June 2nd, 2007 09:43 PM
A brief reminder that concealed carry is a lifestyle, not a fad
It seems that every day I work at the gun shop I am either amazed, reminded of some fundamental principles (stance, grip, safety, etc.), or learn something entirely new.
Today, I learned that more people than I thought (or ever hoped were out there) make flippant choices about concealed carry, and I was reminded that the choice to carry a weapon for self defense is more than just a passing fad or whim, it's a change in one's lifestyle.
It started out when I was alerted by a fellow employee to help a woman choose a self-defense gun.
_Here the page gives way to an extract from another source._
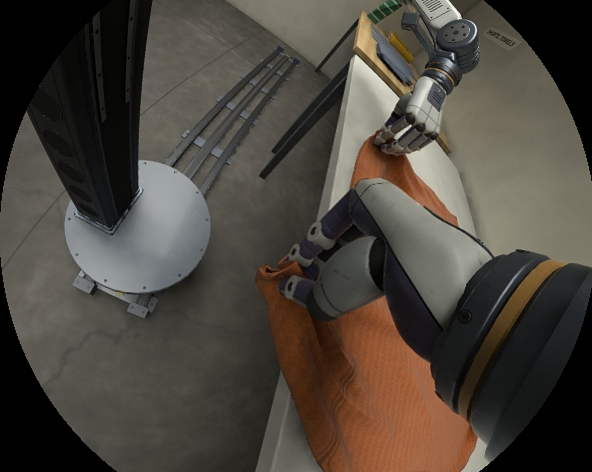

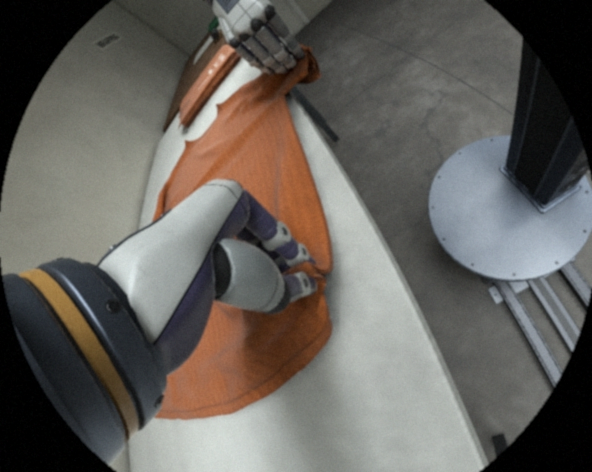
Because I was coming into the middle of a conversation I did not entirely know what she was looking for, though they were standing in front of the revolver case with at least two lady smiths sitting on the counter.
The coworker who had alerted me was talking about stopping power and the benefits of the revolver for people who were not avid shooters.
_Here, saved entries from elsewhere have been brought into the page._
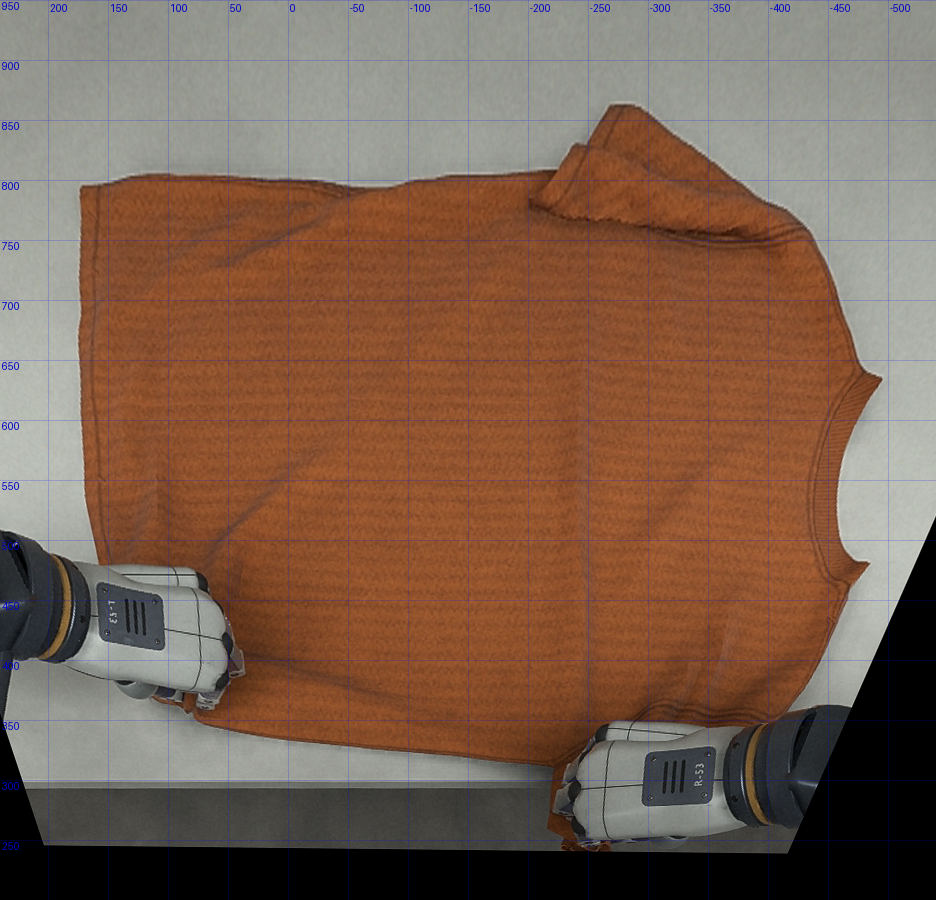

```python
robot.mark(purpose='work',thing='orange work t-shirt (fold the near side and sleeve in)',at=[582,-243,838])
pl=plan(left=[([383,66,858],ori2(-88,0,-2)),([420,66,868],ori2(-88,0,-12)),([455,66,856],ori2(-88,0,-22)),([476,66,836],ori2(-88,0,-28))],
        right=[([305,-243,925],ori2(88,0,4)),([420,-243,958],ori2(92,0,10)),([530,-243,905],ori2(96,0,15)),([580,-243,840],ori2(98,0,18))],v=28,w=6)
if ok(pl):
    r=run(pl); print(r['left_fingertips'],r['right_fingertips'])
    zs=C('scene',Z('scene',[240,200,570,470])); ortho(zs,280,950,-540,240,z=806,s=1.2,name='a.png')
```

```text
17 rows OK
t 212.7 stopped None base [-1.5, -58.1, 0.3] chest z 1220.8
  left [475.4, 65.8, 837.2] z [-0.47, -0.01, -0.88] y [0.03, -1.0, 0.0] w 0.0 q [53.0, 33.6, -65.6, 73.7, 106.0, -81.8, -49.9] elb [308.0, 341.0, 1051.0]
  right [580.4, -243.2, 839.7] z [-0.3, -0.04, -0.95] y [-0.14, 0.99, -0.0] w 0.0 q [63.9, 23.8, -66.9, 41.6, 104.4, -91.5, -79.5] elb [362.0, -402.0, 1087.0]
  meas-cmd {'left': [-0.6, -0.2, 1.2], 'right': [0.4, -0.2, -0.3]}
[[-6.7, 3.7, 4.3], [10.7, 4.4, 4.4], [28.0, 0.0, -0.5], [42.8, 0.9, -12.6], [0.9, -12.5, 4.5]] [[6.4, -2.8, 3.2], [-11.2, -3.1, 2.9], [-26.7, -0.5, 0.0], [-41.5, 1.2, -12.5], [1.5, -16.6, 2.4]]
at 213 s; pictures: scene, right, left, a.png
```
I jumped into the conversation after a .357 was brought out of the case and mentioned the possibility of practicing with .38s and loading up defensive rounds in .357 for the stopping power and wound trauma to an attacker.
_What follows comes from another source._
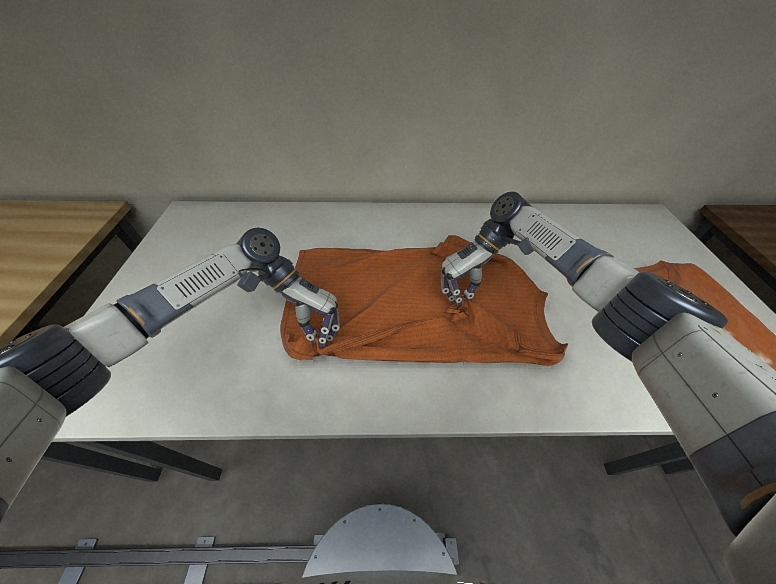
The woman surprised me by saying, "Oh, I don't want to kill anyone. I just want to scare them or shoot them in the leg maybe."
Both my colleague and myself exchanged worried looks.
What gun do you recommend for a person who wants only to intimidate or scare and not actually use for its intended purpose?
Much to our relief, she left the shop without a weapon.
A few hours later, a gentleman entered the shop and started browsing past the cases.
I asked him if I could help him.
He said, "Yes, I've never fired a gun in my life and I'm looking at getting a lesson in firearms and my permit to carry and also buying a good carry gun. What would you recommend?"
That's kind of like asking someone to help them pick their favorite color.
I tried the best I knew how, leading him through the benefits of the revolver versus semi automatic, the difference in defensive rounds and which had the optimum stopping power at different ranges. We talked holster and carry options and even got into the traditional safety versus no traditional safety for a carry gun; even trigger pulls.
I have to say after getting bombarded with so much information, he looked rather lost, confused and overwhelmed. He looked at me and said, "Isn't there something I can just throw in my pocket and not worry about so that I don't have to change anything?"
The saleswoman in me wanted to just say, "This Kel Tec .380 will disappear in your pocket."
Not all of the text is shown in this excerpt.